Edge Of Tomorrow (June 6)
Magically delicious premise: Proving once and for all that you can never really kill Tom Cruise (all those movies, and yet he’s barely died a handful of times) Edge Of Tomorrow gives the ageless wonder a Groundhog Day to call his own. Set in a future where humans are engaged in a losing war with an alien race known as Mimics, the film stars Cruise as Lt. Col. William “Bill” Cage, an officer who’s stuck in a time loop and forced to infinitely relive the same suicide mission. Co-starring Emily Blunt and Bill Paxton, Edge Of Tomorrow looks like Tom Cruise saw Source Code, turned to his people, and said: “Okay, this, but with me in a giant armored exoskeleton that totally emasculates the one from Elysium.” And voilà!

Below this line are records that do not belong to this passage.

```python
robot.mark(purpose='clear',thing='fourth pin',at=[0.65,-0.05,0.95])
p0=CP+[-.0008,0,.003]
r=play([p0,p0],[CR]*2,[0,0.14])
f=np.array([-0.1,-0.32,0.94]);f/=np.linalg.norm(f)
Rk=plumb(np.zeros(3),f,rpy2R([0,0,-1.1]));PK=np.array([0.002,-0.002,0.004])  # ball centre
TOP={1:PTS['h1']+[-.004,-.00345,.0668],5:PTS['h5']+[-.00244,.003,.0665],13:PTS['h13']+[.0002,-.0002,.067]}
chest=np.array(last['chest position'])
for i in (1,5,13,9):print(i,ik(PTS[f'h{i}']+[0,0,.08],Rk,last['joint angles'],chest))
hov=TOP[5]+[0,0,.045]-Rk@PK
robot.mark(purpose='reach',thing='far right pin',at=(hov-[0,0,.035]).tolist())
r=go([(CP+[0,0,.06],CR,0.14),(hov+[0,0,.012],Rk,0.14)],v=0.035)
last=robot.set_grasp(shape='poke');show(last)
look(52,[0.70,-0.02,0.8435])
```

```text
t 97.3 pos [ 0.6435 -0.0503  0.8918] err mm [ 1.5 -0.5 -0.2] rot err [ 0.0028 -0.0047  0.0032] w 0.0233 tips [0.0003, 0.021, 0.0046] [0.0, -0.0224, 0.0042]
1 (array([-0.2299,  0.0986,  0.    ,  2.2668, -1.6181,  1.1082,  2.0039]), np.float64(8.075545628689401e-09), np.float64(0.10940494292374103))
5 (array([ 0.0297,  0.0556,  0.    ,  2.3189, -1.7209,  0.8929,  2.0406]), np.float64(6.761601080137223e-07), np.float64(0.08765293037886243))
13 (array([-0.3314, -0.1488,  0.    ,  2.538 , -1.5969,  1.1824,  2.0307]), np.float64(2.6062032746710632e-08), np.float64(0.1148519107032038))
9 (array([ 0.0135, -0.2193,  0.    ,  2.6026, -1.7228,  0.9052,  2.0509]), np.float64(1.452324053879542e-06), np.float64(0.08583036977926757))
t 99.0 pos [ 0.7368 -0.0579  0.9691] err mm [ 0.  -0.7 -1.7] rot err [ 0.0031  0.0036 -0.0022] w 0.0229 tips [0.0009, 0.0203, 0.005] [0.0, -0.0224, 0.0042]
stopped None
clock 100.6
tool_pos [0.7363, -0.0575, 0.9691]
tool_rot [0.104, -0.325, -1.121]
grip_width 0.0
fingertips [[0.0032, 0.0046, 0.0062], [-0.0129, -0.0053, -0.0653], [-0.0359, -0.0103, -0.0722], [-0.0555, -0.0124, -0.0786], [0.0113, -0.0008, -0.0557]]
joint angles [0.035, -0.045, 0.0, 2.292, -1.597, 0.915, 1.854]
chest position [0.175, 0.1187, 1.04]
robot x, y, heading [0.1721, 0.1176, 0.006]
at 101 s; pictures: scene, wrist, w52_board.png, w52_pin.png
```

Worth your pot of gold? Director Doug Liman hasn’t made a decent film since The Bourne Identity, and Tom Cruise’s standards aren’t quite what they used to be. Based on the awesomely titled Japanese novel All You Need Is Kill, it’s not especially encouraging that even the film’s name is trending towards the generic. This film has gone through more screenwriters than its hero has lives, but if Christopher McQuarrie’s contributions have survived the process, Cruise might just live to fight another day.
How will it prepare you for Leprechaun: Origins: Watching Tom Cruise come back from the dead a few dozen times should be a fitting reminder that you can always resurrect a movie icon, no matter how small.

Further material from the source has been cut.